Measurement of the transepithelial electrical impedance has been used since the 1980s to determine confluency and barrier function of epithelial monolayers in cell culture. The underlying technique is a four-terminal sensing which uses different pairs of current-carrying and voltage-sensing electrodes to make more accurate measurements. There are several commercially available devices to measure transepithelial impedance, but despite the ease of use and the high reliability, there are also some disadvantages as the non-translatable output frequency and their expensiveness.
Thus, we represent how to build a cost-effective and programmable volt-ammeter. At first, we want to show how TEER measurement with commercially available devices works. To do so, we had cultured a cell layer of choroid plexus epithelial papilloma cells on Transwell filters with a pore size of three micrometer.
This setting has been described by Schroten et al. as in vitro model of the blood-cerebrospinal fluid barrier. Now, a chopstick electrode is connected to an epithelial volt-ammeter.
The device is switched on and set to measure resistance. The electrode is sterilized in 80%ethanol and subsequently equilibrated in an appropriate medium. The impedance to be measured will serve as reference value in order to evaluate the reliability of the volt-ammeter that will be assembled afterwards.
In this example, we record an impedance of 680 ohms. Let's start with the assembly of a low-budget volt-ammeter with programmable output frequency. First of all, you will need a standard USB charger, and an USB extension cord as five-volt direct current power supply.
An 8-bit microcontroller on a USB development board will then be used to generate a square wave current. Four cables with banana plugs are connected to two standard multimeters to measure voltage and current. Please ensure that the multimeters are capable of measuring current in a range of some microamperes with TrueRMS.

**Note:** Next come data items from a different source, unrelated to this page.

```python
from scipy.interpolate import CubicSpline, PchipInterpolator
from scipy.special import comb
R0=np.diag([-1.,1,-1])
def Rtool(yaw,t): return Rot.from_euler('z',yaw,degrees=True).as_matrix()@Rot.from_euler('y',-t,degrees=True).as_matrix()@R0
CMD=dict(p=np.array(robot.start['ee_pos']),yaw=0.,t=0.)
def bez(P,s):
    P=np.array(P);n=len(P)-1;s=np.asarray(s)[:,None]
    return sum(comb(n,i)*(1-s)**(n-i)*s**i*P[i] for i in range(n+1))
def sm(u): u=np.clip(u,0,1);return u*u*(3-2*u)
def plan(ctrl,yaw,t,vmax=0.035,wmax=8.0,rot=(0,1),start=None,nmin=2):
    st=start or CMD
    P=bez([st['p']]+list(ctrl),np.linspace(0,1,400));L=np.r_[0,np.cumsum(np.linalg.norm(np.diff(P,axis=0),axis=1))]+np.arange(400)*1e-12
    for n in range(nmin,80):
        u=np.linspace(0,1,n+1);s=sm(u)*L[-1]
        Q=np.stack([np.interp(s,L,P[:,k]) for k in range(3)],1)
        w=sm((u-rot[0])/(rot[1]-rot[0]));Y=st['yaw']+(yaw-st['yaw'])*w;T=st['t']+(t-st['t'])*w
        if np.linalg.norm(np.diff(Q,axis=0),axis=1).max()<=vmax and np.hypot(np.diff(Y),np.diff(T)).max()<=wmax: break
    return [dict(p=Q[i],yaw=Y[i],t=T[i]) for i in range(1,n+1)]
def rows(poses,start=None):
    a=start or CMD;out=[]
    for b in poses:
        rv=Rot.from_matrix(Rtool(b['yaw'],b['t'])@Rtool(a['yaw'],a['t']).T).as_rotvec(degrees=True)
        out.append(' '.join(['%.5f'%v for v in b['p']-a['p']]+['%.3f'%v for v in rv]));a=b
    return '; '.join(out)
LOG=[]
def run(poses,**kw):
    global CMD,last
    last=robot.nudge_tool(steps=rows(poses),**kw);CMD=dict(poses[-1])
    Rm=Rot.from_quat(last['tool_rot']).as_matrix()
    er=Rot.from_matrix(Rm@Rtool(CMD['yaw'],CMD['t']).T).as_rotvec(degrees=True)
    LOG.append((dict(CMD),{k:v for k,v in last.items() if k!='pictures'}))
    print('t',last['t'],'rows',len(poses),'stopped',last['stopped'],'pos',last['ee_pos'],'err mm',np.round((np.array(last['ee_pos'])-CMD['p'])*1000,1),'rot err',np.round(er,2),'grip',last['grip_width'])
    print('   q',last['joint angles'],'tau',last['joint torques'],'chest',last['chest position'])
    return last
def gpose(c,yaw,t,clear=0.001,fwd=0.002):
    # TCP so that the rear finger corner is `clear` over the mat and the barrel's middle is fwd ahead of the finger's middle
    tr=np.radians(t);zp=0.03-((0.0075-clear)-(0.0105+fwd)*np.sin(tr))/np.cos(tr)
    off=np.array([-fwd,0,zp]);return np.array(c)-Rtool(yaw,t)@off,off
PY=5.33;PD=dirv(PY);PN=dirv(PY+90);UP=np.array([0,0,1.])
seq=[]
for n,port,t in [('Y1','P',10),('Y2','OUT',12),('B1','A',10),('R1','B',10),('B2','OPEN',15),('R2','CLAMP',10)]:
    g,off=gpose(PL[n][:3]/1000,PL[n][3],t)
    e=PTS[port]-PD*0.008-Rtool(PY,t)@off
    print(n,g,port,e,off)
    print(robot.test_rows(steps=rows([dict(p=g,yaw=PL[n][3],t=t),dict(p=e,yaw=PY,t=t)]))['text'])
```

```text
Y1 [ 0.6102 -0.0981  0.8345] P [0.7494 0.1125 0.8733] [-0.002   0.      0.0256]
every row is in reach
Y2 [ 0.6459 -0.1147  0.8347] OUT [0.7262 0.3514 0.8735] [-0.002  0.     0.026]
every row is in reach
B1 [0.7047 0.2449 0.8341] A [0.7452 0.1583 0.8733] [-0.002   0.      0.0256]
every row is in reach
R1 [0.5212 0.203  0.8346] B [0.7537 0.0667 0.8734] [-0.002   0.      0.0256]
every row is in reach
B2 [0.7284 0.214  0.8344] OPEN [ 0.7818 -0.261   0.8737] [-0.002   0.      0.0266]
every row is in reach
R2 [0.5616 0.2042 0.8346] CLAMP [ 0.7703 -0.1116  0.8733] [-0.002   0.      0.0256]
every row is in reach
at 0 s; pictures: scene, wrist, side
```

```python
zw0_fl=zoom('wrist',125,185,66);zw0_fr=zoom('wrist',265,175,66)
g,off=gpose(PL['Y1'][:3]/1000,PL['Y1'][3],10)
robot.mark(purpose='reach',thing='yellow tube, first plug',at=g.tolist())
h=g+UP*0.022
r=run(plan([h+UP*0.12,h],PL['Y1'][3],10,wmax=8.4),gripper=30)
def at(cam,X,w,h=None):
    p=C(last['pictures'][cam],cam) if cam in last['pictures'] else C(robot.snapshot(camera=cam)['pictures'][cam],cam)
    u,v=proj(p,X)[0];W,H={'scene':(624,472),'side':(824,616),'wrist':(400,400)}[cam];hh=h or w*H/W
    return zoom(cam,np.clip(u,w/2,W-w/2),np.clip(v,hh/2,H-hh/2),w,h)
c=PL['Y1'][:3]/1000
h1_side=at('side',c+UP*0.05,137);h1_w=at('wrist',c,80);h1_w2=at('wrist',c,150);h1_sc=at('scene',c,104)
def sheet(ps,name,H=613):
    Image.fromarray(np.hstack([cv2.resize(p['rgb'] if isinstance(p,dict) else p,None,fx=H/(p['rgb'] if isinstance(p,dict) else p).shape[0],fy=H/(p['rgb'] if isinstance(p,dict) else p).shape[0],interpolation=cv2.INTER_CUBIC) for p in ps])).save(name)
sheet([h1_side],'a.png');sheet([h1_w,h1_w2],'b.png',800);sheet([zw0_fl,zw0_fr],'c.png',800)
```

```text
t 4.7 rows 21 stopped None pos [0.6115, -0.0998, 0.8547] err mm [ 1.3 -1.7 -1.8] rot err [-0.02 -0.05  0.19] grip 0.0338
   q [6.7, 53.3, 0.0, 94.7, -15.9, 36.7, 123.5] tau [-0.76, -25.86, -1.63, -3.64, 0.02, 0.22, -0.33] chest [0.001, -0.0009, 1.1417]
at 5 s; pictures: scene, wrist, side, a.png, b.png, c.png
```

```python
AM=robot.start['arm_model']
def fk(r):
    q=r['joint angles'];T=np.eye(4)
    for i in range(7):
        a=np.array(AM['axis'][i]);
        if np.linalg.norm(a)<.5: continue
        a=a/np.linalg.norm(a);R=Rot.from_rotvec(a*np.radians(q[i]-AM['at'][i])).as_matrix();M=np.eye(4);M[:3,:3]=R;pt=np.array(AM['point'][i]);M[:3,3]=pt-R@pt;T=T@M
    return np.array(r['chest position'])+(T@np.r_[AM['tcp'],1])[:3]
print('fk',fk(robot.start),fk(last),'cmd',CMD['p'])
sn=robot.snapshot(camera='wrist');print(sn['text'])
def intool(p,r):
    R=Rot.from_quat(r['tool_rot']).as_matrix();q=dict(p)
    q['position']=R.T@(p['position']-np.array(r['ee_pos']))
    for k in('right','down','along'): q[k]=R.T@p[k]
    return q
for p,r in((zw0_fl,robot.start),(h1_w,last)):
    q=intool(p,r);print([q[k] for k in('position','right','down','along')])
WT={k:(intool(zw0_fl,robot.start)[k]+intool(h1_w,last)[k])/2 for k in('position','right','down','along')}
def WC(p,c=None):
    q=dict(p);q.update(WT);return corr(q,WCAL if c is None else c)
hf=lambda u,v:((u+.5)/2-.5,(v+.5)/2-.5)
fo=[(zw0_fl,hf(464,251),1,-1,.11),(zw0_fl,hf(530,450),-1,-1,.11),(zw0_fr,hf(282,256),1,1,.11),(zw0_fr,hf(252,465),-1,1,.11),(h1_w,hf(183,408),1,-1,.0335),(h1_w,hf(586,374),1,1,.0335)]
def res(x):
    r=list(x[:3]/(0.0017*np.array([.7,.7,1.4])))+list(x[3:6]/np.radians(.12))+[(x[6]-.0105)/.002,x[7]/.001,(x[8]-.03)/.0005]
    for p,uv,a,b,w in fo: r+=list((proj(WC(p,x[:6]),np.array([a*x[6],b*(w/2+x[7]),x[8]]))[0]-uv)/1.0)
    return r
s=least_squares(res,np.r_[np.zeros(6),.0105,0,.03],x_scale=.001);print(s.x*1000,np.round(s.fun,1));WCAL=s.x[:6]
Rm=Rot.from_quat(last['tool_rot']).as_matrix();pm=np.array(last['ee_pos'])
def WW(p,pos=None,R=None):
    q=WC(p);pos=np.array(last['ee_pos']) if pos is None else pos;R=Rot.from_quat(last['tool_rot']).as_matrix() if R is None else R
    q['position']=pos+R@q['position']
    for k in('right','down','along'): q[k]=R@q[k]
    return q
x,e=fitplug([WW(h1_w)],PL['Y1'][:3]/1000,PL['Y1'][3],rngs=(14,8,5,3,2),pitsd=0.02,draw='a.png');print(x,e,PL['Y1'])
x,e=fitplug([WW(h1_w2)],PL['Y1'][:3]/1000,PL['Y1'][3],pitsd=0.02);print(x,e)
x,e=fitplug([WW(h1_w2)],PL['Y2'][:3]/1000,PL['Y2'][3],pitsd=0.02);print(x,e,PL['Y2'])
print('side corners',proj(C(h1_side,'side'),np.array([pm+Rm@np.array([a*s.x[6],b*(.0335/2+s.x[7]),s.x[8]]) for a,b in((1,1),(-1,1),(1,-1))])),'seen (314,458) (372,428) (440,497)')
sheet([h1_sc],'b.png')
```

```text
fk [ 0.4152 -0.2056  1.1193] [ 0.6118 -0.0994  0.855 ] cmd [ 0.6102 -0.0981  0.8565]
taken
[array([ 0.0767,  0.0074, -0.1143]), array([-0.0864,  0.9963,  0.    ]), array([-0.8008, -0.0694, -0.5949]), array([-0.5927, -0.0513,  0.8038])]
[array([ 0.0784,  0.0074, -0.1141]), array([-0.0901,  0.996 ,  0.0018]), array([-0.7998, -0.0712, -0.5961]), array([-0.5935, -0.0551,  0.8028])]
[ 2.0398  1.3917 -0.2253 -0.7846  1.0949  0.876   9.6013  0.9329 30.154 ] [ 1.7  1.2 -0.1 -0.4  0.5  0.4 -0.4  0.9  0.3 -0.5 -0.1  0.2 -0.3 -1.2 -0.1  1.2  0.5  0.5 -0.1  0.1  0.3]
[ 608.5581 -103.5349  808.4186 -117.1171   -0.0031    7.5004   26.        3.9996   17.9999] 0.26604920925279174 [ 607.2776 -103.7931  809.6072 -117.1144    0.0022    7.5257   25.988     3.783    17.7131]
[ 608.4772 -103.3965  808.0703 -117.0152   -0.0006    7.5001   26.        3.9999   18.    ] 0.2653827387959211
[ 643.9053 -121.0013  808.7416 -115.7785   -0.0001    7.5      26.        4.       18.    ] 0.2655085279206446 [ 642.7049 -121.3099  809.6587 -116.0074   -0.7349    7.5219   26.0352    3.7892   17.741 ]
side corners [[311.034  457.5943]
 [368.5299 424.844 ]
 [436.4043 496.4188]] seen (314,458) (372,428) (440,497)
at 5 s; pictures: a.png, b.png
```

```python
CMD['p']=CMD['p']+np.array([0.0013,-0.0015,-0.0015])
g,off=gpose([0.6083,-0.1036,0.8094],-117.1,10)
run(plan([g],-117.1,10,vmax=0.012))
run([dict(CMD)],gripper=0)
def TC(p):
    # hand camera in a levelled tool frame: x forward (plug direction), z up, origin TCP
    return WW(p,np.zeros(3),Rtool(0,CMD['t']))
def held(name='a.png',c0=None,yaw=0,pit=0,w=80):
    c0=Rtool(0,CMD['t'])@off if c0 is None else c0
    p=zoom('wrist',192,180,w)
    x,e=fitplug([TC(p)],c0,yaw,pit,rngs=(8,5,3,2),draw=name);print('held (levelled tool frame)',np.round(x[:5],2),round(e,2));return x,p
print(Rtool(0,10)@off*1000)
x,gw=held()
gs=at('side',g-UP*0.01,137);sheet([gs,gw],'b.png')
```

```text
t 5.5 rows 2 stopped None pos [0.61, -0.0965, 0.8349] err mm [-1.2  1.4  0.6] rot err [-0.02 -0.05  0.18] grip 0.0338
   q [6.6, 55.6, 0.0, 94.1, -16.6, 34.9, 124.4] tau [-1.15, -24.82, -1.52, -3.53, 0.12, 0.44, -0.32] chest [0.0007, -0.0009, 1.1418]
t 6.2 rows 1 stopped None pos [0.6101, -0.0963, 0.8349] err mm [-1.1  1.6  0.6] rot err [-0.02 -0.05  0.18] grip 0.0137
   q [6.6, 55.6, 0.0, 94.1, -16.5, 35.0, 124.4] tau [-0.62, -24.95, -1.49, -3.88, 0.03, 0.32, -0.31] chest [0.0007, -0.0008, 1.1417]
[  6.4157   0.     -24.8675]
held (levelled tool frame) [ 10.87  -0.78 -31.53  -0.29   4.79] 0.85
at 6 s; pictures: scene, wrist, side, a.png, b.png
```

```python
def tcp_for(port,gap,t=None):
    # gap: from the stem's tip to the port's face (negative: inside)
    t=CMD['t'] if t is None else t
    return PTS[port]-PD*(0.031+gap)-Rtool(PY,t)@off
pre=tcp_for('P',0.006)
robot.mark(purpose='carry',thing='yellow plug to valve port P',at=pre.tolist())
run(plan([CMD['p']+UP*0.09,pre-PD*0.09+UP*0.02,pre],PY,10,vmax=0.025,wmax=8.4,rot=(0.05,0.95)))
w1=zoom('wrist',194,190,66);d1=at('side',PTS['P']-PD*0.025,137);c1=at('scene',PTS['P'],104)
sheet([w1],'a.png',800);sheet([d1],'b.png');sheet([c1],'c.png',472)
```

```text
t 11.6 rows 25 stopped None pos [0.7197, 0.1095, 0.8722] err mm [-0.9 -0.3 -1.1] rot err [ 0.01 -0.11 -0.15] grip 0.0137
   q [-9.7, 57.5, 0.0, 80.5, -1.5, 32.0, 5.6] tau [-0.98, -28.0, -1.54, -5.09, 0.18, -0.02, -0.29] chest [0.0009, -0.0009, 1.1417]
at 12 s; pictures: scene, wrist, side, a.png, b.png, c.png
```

A female RJ14 connector can be found on standard telephone cables. Just make sure, that the connector has six pins of which at least the inner four are wired. Finally, you will need some standard equipment, as our cables, a luster terminal, a 120 kiloohm resistor, and some tools as insulation strippers, a crimping tool, wire end ferrules, and soldering iron.
The device is assembled exactly as illustrated in the layout diagram. At first, the USB extension is connected to the microcontroller. During normal operation, it is powered by a five-volt DC USB charger, that can readily be connected to a personal computer for programming.
Two cables are stripped and crimped with wire end ferrules on one side. The other side is soldered either directly to pin zero and two of the microcontroller or to soldering lugs, which in turn are clipped on the respective pins. Next, the power-delivering cables are connected to a luster terminal.
The first multimeter will be used to measure current and is connected in series with 120 kiloohm resistor and a current-passing chopstick electrodes. This arrangement ensures that the output current is limited, so the measurement will have no impact on cell viability. The four conductors of the telephone extension cord are dismantled and crimped to ferrules as shown before.
Once the cable is prepared, you will have to test continuity of conductors and pins. In our example, pin three to six are connected to the white, brown, green and yellow conductor. Now pin five and six, that is green and yellow, are connected to the luster terminal to apply voltage to the outer electrode pair.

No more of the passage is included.